2017年8月26日土曜日

ミカドの肖像

今日,新国中劇場で「びわ湖ホール」制作のコミックオペラ「ミカド」を見てきたのだけれど,とても面白い演奏だったの,で,あたくしとGilbert &Sullivanの付き合いは結構長いの.
クラシック好きならG&Sのオペラのことは「話としては知っている」けど「見たことも聴いたこともない」音楽だらけだったの,当時は(昭和).
初めて映像を見たのは1978年制作のアメリカのコメディ映画「ファール・プレイ」の中だった.
サンフランシスコを訪問するローマ法王ピオ13世,実は暗殺計画があり,その場所が「ミカド上演中のサンフランシスコ・オペラ」・・・・なわけ無いじゃない.プロトコールでは天皇陛下と同列,諸王より格上のローマ法王を「ミカド」なんていうアチャラカオペラでもてなすなんて.
その頃はもう,ドイリー・カート・オペラカンパニーが虫の息で,嘗ての同オペラスター歌手ヴァレリー・マスターソンがゲスト出演してなんとか延命していた時.

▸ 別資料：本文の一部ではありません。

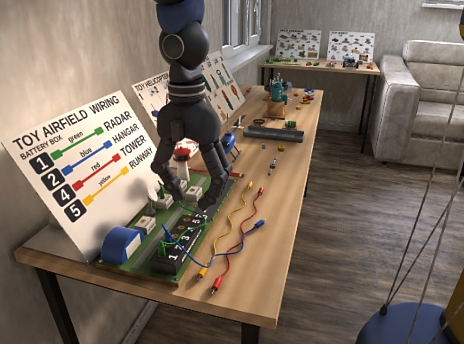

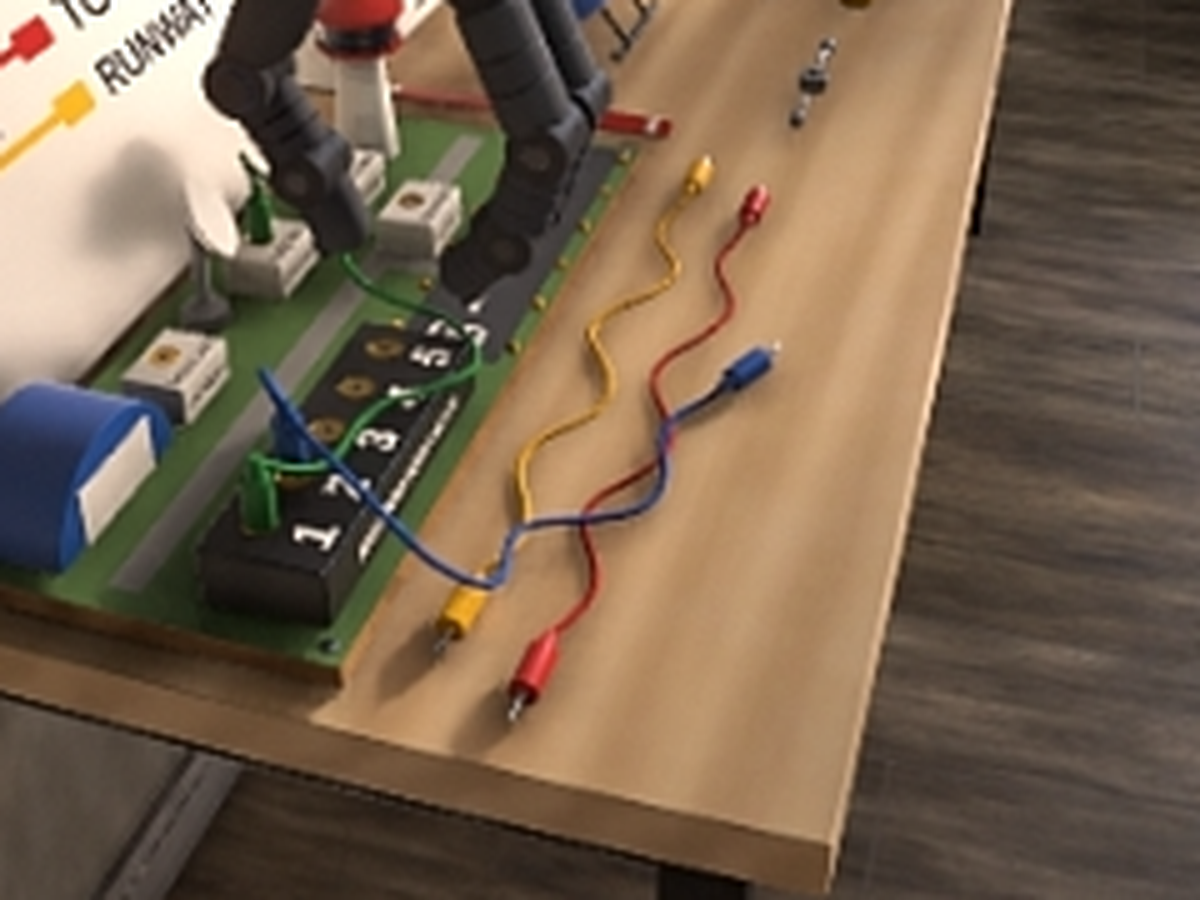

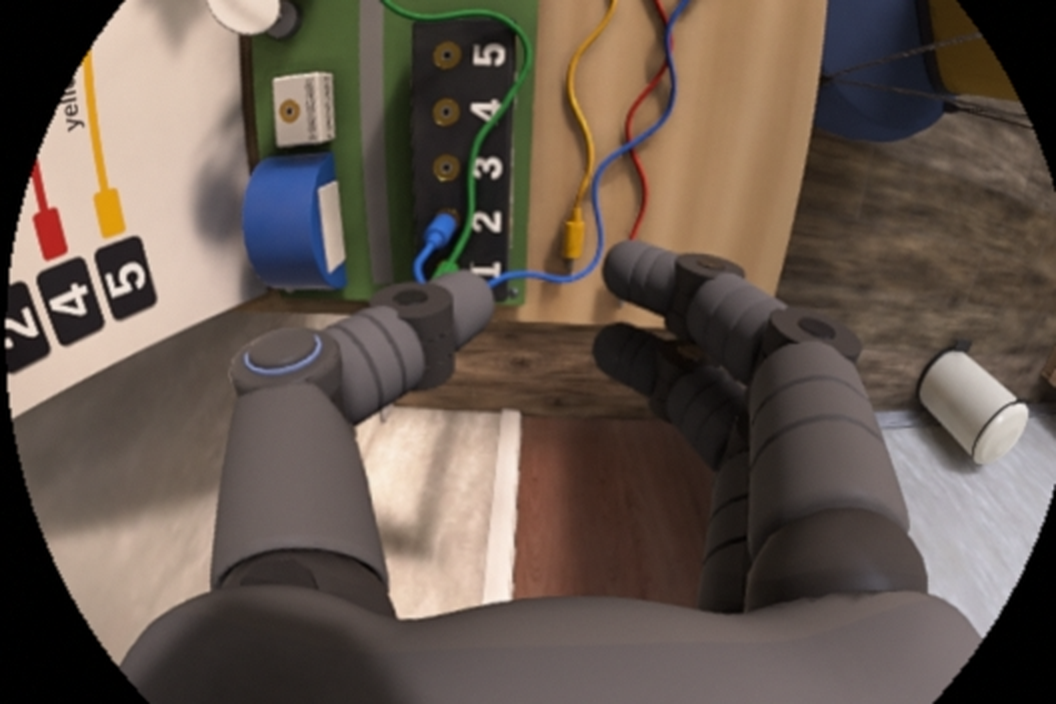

あたくしもそのぐらいの頃から秋葉原の輸入盤を漁るようになり,幸いサー・マルコム・サージャントが当時の英国のスター歌手を集めて(ロイヤル・オペラの華,ラファエル・クーベリック夫人エルジー・モリソンやマージョリー・トーマス)ステレオ録音があり,よく聴きました.
当時の日本のオペラ界は,ヨーロッパに追いつけ追い越せで,やっと原語上演が始まったころ.「ミカド」だの「HMSピナフォー」なんか上演している場合じゃなかった.
G&Sをレパートリーに持つ劇団は,なんと名古屋の「スーパー一座」という劇団だった.名古屋の大須演芸場で八月と十二月,一ヶ月間演芸場を貸し切り,夏はオペラ,冬は歌舞伎を上演していた.その劇団の横浜公演がにぎわい座であったので見に行ったのが初めてのG&S体験.演目は「ユートピア国株式会社」G&Sの中ではヒットした作品ではないようだが,面白かった.
ここの劇団も東京オペラプロデュースのように「欧米では上演されるのに日本では上演られない曲」(東京オペラプロデュースの場合「だから上演されないんだよ」な作品もあるけど.)
その後名古屋詣では続き「山賊」「サルタンバンク」「青ひげ」「カルメン」「パロマの前夜祭」とスーパー一座が解散するまで通いました.口コミで東京のオペラファンが大挙して通うようになりました.
ミカドは秩父オペラ(ミカドの都がthe town of Titipu」なので「秩父説」があるからで,2006年には英国で上演し,その凱旋公演を芸劇で見ましたが,中途半端に英語と日本語がちゃんぽんで,それほど楽しくはなかった記憶が.今回は違いました,徹頭徹尾楽しめました.では.